Удод сопел, заправляя под ошкур длинный подол тельняшки. Заправил, поднял с земли ремень, обмотнулся им, клацнул бляхой.
— Якоря поднимать, со швартовых сниматься! — приказал он, гребанув рукой, и пошел из сарая.
Пустынен и тихошенек был перрон. Ветер кружил клочки бумаги на месте недавней погрузки морской бригады; вечерело, было безлюдно, только у водоразборки из висячего шланга Капа Поцелуева ополаскивала бледное лицо…
Очнулся Котька от воспоминаний, когда первые группы киношников прошли мимо тополя. Метель утихла, когда — не заметил. Стало светло. Укатившись к горизонту, луна слепила белым накалом, сама окольцованная радужным сиянием. Ближние к ней звезды не показывались вовсе, а дальние мигали, будто проклевывались. Перламутровое сияние осело на снега. Над поселковыми избами не крутились дымы, они тянулись из труб прямо, как свечи, только черные.
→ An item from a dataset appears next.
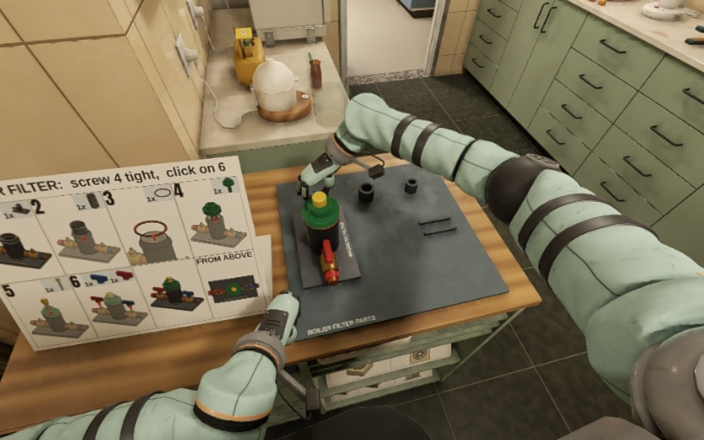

Не замеченная им перемена в погоде дивила Котьку. Радостно глядел он на четкие фиолетовые тени, отброшенные от изб на дорогу, на причудливое кружево ветвей, покойно разбросанное по наметенным сугробам. Он помахал рукой, и его длинная тень повторила взмахи там, в переулке. Она была единственно живой среди прочих. И хотя мороз продернул его насквозь, а последние парочки давно прошли мимо, уходить от такой красоты не хотелось. «Так здорово, а люди почему-то не заметили, — с обидой подумал Котька. — Может, так-то на земле и не было никогда и больше не повторится! Почему никто не остановился рядом, не полюбовался?»
Спиной оттолкнулся от тополя и побрел домой, весь во власти тихой благодати. «Я не встретил Нелю, — легко думалось ему, — прозевал Ваньку и Вику, зато видел такое, что все они проглядели».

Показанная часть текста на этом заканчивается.